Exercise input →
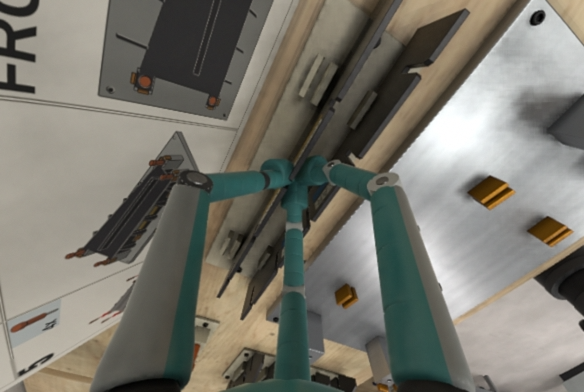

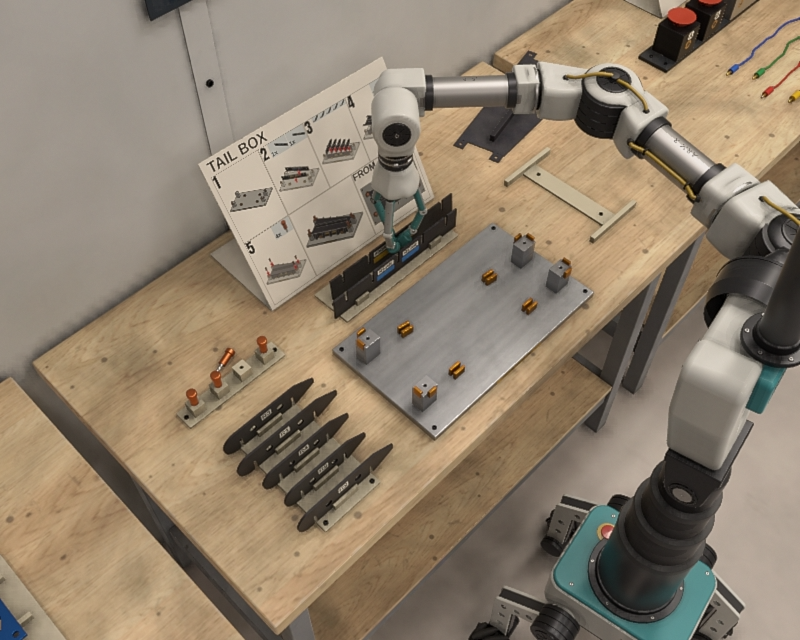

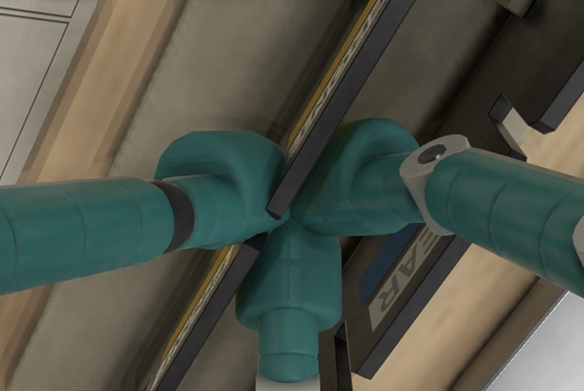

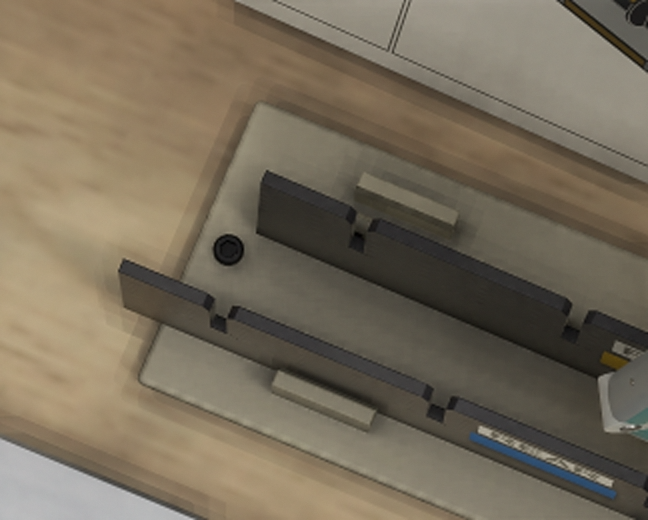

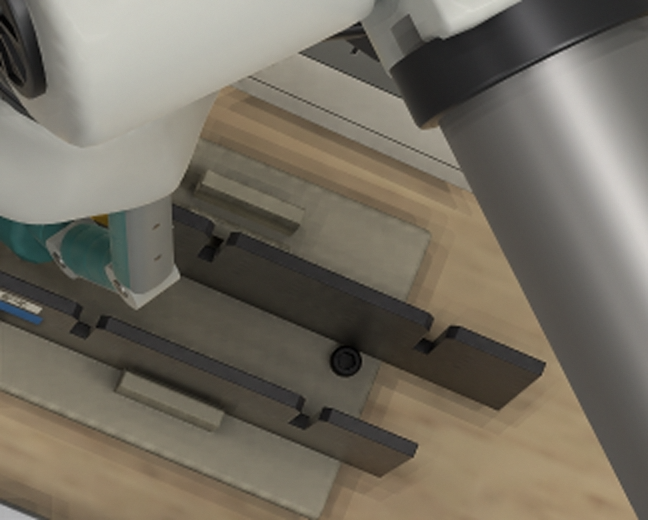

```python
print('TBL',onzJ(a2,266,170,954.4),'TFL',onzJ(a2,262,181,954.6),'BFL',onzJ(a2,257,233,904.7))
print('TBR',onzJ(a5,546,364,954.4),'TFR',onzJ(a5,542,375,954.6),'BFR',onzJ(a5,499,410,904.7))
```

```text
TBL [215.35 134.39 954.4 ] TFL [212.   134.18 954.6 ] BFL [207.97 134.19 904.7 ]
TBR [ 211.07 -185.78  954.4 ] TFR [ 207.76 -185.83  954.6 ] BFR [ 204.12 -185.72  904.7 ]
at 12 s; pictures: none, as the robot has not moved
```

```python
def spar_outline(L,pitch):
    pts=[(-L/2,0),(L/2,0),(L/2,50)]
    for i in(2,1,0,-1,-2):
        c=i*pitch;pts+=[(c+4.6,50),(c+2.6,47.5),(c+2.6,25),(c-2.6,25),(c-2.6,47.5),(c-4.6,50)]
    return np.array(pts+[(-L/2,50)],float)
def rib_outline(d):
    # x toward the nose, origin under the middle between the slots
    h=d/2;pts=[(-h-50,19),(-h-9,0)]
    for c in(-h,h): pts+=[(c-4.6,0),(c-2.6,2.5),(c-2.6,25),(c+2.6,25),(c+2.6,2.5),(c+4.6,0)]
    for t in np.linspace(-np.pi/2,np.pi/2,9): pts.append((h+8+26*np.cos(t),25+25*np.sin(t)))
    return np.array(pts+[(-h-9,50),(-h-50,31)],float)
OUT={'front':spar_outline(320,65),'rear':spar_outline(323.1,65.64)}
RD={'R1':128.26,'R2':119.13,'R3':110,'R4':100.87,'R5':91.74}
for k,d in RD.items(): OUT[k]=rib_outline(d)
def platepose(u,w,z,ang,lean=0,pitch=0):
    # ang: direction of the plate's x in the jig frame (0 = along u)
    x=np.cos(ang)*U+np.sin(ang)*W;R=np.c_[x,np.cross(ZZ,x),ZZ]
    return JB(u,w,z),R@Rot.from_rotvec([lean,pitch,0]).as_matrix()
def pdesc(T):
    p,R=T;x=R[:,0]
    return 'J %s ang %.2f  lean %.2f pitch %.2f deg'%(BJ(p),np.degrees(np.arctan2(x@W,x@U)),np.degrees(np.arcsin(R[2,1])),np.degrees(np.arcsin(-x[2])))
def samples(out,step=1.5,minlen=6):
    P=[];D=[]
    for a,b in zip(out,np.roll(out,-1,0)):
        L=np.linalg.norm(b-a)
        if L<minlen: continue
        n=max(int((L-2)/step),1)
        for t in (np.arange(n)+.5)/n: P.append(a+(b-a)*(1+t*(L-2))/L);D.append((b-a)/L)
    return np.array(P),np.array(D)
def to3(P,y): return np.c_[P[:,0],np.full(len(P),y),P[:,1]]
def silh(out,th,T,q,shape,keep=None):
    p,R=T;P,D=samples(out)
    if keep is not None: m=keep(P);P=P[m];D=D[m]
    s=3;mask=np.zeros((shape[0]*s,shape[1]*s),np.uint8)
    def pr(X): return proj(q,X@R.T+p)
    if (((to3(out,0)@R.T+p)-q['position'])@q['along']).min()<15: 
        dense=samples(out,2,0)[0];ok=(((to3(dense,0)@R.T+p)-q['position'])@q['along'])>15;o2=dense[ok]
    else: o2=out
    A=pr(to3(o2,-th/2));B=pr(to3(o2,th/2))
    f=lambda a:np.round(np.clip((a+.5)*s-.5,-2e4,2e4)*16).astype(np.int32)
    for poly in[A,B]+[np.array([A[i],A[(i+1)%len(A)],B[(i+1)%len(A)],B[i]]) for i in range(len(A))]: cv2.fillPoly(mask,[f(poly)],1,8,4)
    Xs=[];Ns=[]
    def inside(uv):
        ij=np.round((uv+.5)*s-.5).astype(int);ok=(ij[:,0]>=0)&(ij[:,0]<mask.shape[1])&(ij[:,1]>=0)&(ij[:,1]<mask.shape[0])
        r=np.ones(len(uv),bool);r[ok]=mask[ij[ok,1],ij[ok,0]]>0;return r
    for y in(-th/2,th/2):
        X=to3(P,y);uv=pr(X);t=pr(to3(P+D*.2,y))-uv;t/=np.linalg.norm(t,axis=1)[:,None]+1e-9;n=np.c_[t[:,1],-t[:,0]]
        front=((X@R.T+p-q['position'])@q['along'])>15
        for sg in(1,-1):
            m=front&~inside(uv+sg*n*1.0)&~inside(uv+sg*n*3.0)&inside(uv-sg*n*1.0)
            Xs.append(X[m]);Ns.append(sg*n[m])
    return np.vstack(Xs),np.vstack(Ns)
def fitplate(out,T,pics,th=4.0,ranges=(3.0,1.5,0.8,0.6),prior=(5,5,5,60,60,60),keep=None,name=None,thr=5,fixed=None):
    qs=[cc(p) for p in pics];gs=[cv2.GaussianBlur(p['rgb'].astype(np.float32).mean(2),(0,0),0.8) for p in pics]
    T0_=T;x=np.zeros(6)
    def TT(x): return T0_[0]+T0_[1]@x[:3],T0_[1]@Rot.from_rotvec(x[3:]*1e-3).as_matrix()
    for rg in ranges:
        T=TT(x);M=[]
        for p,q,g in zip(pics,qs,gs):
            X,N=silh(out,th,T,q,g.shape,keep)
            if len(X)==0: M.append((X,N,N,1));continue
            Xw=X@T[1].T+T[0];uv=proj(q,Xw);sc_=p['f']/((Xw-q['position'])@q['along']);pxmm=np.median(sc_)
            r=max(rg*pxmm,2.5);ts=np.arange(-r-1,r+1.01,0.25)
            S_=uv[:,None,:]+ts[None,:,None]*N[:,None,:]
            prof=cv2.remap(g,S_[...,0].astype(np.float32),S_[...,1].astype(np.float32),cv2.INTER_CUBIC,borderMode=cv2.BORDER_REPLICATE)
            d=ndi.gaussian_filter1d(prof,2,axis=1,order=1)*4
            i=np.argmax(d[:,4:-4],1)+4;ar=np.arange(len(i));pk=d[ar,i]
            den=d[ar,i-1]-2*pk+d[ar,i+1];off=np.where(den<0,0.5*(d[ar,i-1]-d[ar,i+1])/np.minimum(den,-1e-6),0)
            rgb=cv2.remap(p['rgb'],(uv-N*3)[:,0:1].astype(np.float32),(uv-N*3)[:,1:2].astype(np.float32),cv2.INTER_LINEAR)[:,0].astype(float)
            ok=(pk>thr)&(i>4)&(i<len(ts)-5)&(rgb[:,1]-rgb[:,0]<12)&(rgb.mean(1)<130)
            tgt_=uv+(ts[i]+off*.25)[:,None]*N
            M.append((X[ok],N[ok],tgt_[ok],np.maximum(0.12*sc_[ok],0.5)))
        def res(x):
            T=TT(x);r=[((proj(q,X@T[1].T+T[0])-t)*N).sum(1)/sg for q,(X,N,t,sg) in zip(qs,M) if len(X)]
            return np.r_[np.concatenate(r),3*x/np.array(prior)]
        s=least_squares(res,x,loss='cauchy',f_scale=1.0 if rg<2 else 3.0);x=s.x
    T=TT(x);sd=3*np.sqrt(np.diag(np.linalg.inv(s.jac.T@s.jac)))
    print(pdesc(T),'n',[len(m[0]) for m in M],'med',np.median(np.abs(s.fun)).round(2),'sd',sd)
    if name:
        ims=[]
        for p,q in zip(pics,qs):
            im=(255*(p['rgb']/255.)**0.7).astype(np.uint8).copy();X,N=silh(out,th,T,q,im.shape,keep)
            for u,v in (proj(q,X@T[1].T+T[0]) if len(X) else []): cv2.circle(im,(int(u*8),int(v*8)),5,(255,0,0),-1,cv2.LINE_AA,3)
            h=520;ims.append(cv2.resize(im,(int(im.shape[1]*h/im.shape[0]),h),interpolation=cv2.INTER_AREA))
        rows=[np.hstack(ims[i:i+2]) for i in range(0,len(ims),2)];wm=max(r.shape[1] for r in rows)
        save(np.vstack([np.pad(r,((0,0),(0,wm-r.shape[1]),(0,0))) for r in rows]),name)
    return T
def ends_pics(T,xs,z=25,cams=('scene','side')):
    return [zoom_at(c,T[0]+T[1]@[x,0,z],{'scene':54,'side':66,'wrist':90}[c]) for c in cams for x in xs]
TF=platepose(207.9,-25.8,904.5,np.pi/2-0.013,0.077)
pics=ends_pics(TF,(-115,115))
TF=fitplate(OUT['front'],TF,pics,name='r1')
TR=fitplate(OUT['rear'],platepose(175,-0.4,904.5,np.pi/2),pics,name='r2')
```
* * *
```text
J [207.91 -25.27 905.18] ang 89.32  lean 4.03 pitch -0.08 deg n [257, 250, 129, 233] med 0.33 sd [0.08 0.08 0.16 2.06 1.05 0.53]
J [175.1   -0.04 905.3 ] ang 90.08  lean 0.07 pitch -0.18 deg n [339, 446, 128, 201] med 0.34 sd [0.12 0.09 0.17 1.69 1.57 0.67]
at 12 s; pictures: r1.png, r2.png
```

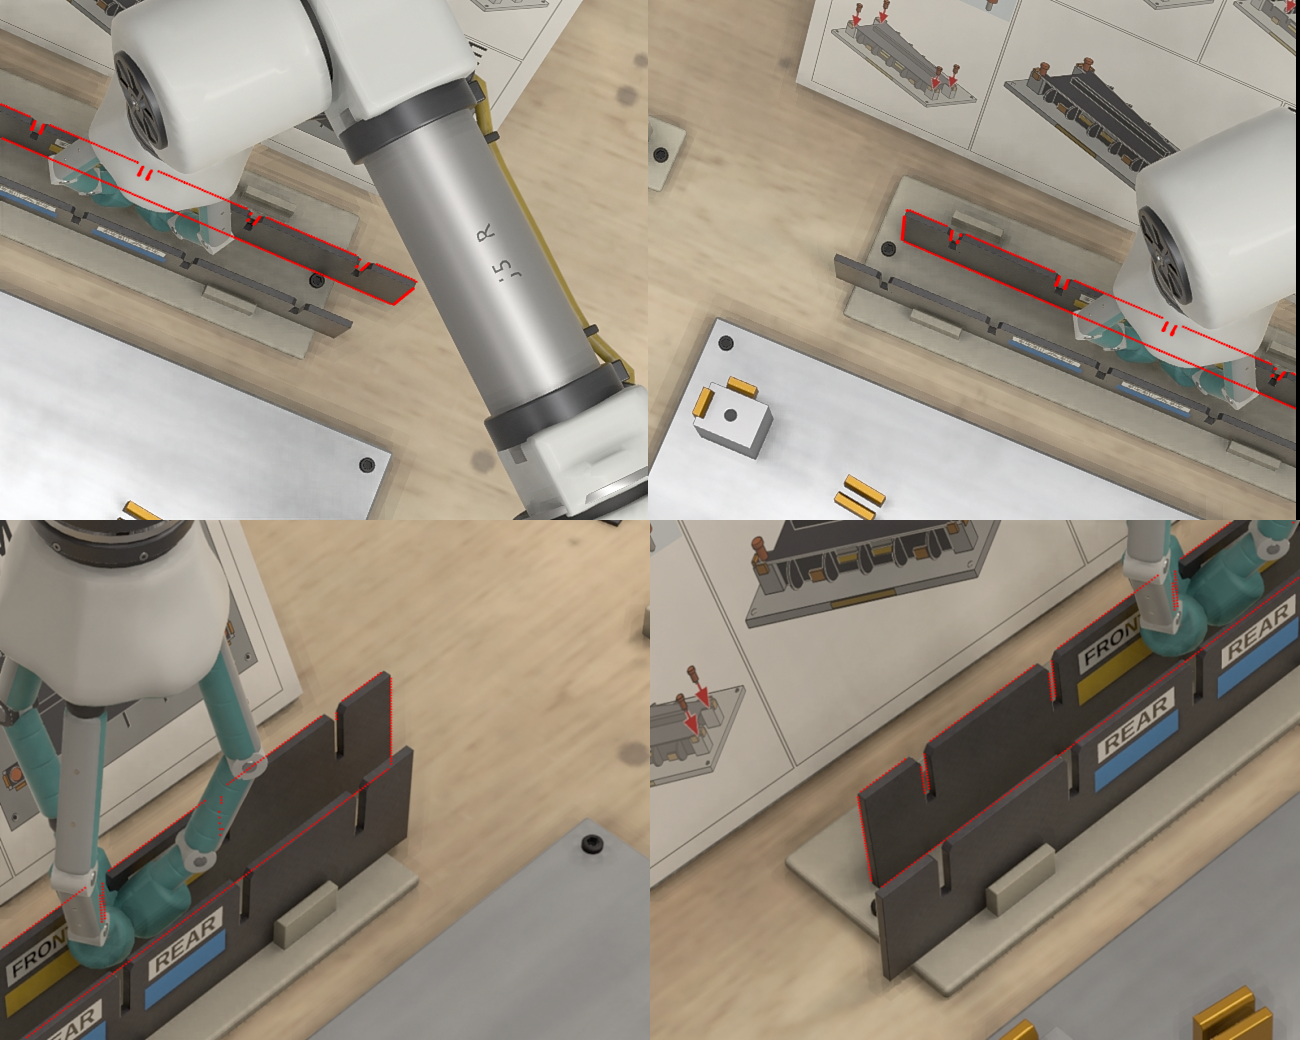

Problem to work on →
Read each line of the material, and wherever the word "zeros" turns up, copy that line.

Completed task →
    s=3;mask=np.zeros((shape[0]*s,shape[1]*s),np.uint8)
    T0_=T;x=np.zeros(6)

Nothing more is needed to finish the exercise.